Her music – a gentle, confessional take on modern folk – is candid in the way it tackles emotive subjects. In real life, Julien (who identifies as queer and Christian) is much the same. She has discussed her battles with mental health in both songs and interviews – most recently, she penned a piece for the Oxford American, documenting an encounter in which a stranger helped her realise her approach to faith and discussing her sexuality is changing.
“In-between tours I had a very specific church family, where a lot of LGBT people went because it was one of the only affirming churches in my area. It’s been a challenge for me,” she says.
“It’s less the relationship between individual freedom and a humanised God I’m concerned about, and more me recognising the divine when it happens – like when people are tied to each other for no reason.”
These subtleties and nuances are what drive Baker as a songwriter. Her brand of storytelling uses the mundanity of the everyday to highlight how passing moments can often contain stark visions of pessimism.
“When I’m pitched through the windshield I hope the last thing that I felt before the pavement was my body float,” she sings on ‘Hurt Less’, a song about how she started to wear a seatbelt after she found purpose in her friendships. However, when it comes to her music, she realises there’s a larger responsibility at play.
“‘Hurt Less’ is a song about destructive behaviours that I used to perpetuate, but I knew as an artist I had the responsibility to think beyond myself. It is healthy to validate sadness, it is unhealthy to suppress it – but to wallow in it is just as bad.”
While Julien uses music to validate her own emotions, she does so from a place of wider understanding – one that comes from speaking to fans who’ve gone through similar experiences. “They’re either fighting something to do with their faith, or maybe their sexuality, and that’s really encouraging to me as an artist. But, I also have to be cautious…” she says, before stopping herself.
When first starting out, Julien felt it was paramount to remain vocal about her beliefs. It wasn’t until she spoke to friends from within the LGBT community that she realised one person cannot represent, or speak for, an entire ideology. “… It’s a touchy subject for someone to revisit,” she explains.
Julien’s primary focus is always self-improvement. She’s careful with her words, but has no issue when it comes backtracking, often questioning her own thoughts in order to better understand them. “It can definitely become a burden if you are not very intentional and self-aware.”
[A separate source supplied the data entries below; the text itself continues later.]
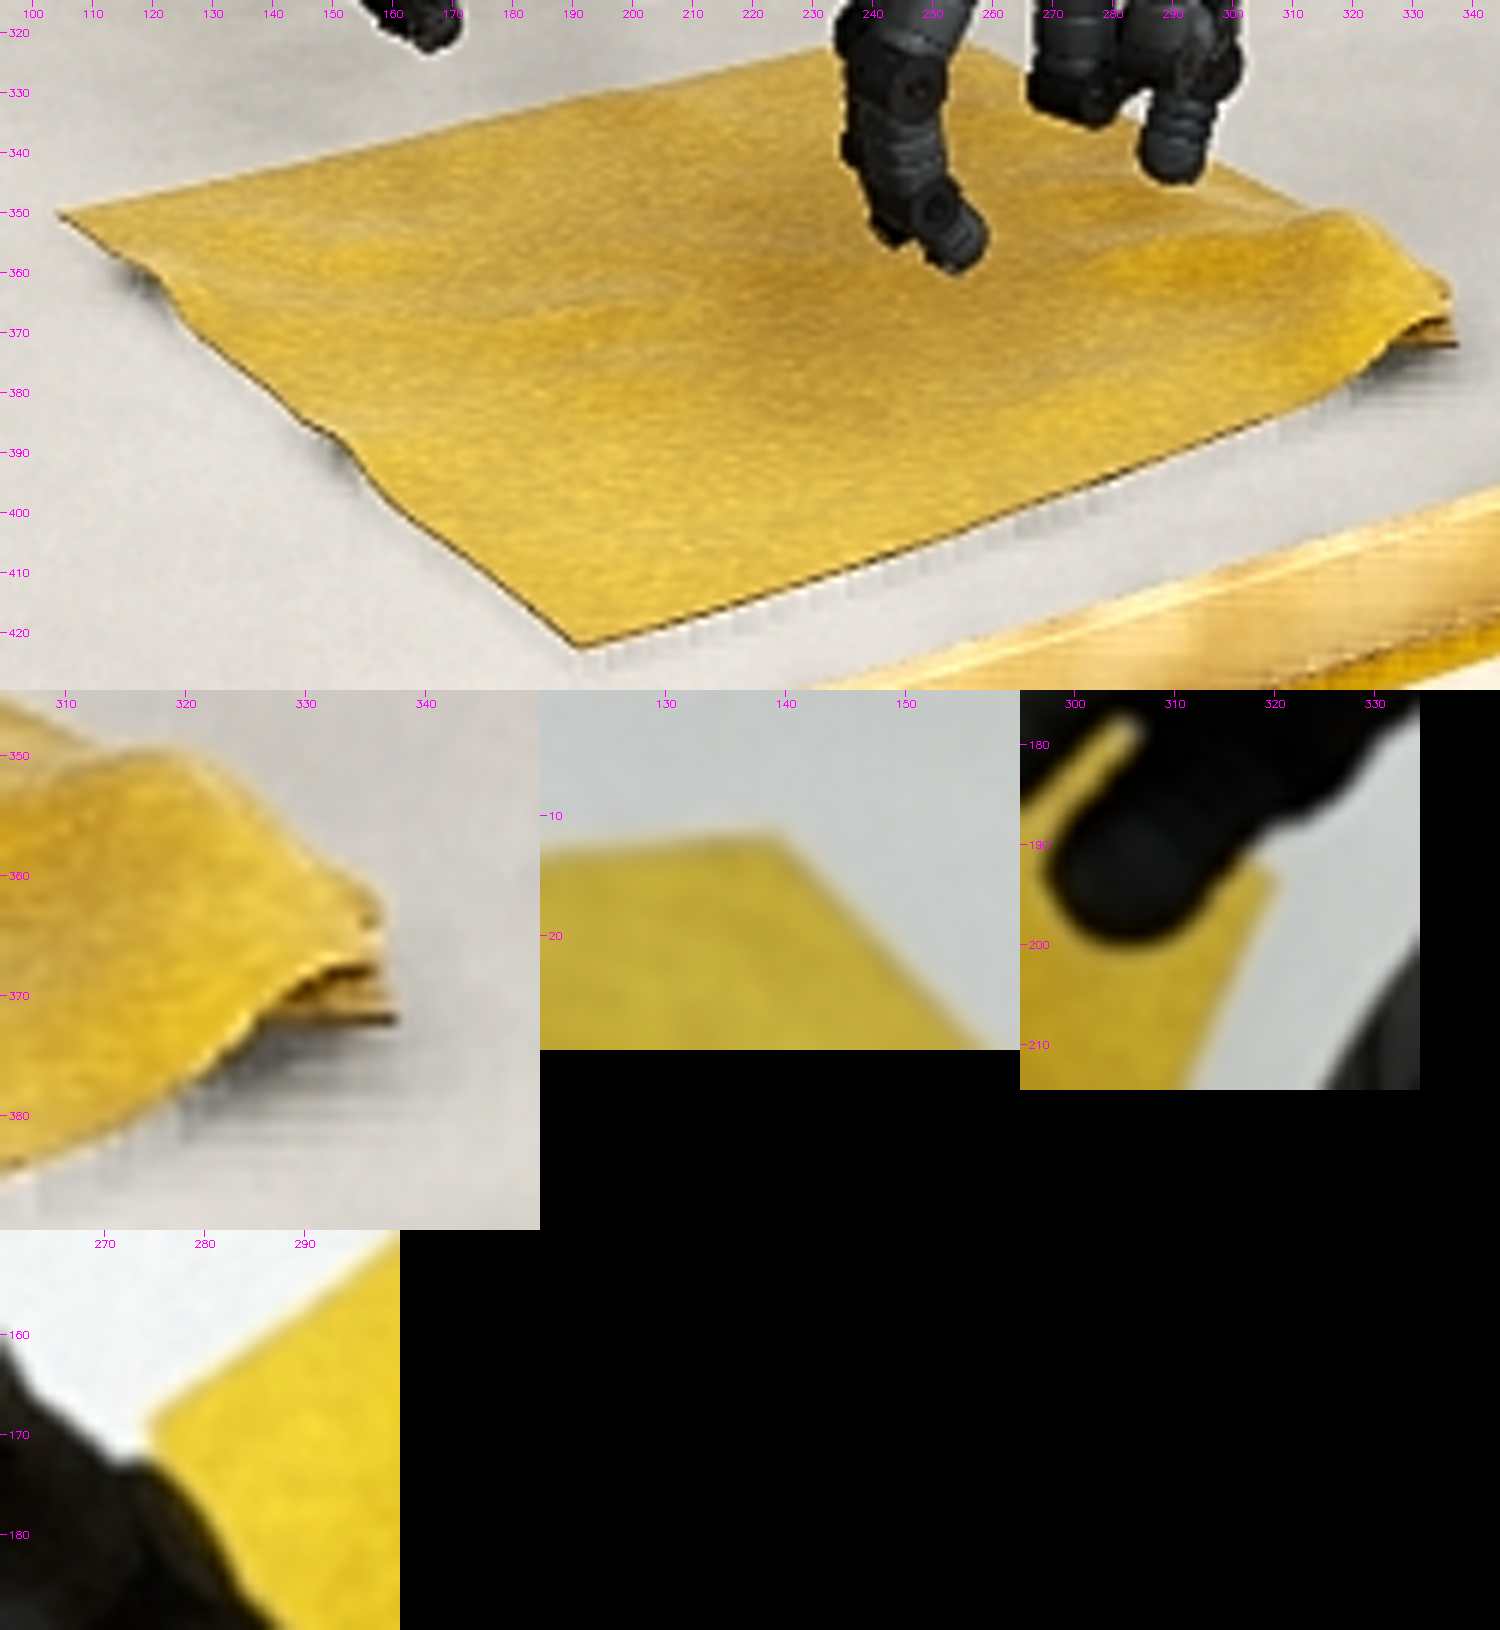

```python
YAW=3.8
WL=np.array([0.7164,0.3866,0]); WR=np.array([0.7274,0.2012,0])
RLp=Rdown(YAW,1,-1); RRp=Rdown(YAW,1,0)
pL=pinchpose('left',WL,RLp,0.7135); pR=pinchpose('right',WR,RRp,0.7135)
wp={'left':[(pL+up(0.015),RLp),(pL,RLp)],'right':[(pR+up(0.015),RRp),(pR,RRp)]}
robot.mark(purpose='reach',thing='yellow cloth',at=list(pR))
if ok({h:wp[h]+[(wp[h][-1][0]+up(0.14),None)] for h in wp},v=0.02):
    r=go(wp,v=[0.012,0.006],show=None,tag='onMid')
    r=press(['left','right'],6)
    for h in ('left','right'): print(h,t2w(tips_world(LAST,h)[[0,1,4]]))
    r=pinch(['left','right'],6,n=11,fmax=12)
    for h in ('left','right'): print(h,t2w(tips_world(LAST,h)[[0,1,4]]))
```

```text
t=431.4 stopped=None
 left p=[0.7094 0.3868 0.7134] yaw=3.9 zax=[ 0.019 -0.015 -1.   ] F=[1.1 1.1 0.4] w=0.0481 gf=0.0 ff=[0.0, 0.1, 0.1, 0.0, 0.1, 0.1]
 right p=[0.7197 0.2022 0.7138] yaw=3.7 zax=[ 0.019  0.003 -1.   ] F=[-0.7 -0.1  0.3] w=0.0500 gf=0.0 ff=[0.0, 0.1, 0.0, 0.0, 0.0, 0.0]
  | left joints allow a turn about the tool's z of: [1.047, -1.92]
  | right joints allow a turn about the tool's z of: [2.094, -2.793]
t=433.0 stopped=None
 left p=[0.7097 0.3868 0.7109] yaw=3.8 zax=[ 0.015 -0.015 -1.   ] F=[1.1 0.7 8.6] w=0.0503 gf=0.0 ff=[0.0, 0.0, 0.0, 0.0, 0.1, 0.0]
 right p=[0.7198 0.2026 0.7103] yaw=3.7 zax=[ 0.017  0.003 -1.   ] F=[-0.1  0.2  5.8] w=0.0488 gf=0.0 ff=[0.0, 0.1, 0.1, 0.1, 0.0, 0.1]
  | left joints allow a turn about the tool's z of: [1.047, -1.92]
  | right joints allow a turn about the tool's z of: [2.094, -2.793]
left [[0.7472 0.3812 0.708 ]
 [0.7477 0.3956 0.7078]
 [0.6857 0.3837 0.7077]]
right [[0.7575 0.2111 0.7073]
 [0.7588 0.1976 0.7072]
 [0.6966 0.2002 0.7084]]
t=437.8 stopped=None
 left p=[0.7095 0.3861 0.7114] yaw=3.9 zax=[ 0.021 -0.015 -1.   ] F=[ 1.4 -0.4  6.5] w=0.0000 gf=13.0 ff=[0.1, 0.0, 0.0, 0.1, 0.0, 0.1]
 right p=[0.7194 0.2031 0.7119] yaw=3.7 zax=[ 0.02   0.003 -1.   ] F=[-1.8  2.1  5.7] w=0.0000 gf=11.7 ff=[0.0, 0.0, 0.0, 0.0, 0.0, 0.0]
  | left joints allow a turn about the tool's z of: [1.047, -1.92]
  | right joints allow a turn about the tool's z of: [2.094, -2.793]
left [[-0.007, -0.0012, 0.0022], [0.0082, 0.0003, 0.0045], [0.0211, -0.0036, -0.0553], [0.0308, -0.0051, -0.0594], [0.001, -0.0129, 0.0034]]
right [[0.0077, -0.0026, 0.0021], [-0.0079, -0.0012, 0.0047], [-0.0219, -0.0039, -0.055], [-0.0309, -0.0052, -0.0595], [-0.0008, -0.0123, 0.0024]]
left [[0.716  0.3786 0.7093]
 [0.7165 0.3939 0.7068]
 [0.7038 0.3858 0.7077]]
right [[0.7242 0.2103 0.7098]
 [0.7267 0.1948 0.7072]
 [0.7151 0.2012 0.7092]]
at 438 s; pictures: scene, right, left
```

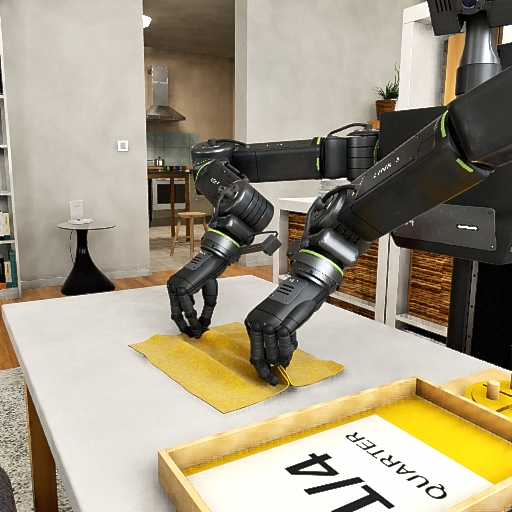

So, when it comes to fans sharing their stories, she’s more than happy to listen and engage. But she’s aware that, as a human being, she can only give so much. “One thing that has helped me avoid that is knowing my boundaries and knowing what I can and cannot give. It’s practical and maybe even detached but it’s just knowing human beings have a finite capability of engaging and amount of emotional resources before they have to recharge.”
But, on top of everything, Julien is happy. It changes day-to-day, she says, but many of her encounters at her shows are stories of success and coming out of the dark place, rather than allowing oneself to be trapped in it. And that’s what drives her.
“It gives me a lot of liberty, the fact that a song or experience can be redefined to have a positive value, and that the listener can derive comfort from it knowing that it was originally just a way for me to process pain,” she concludes.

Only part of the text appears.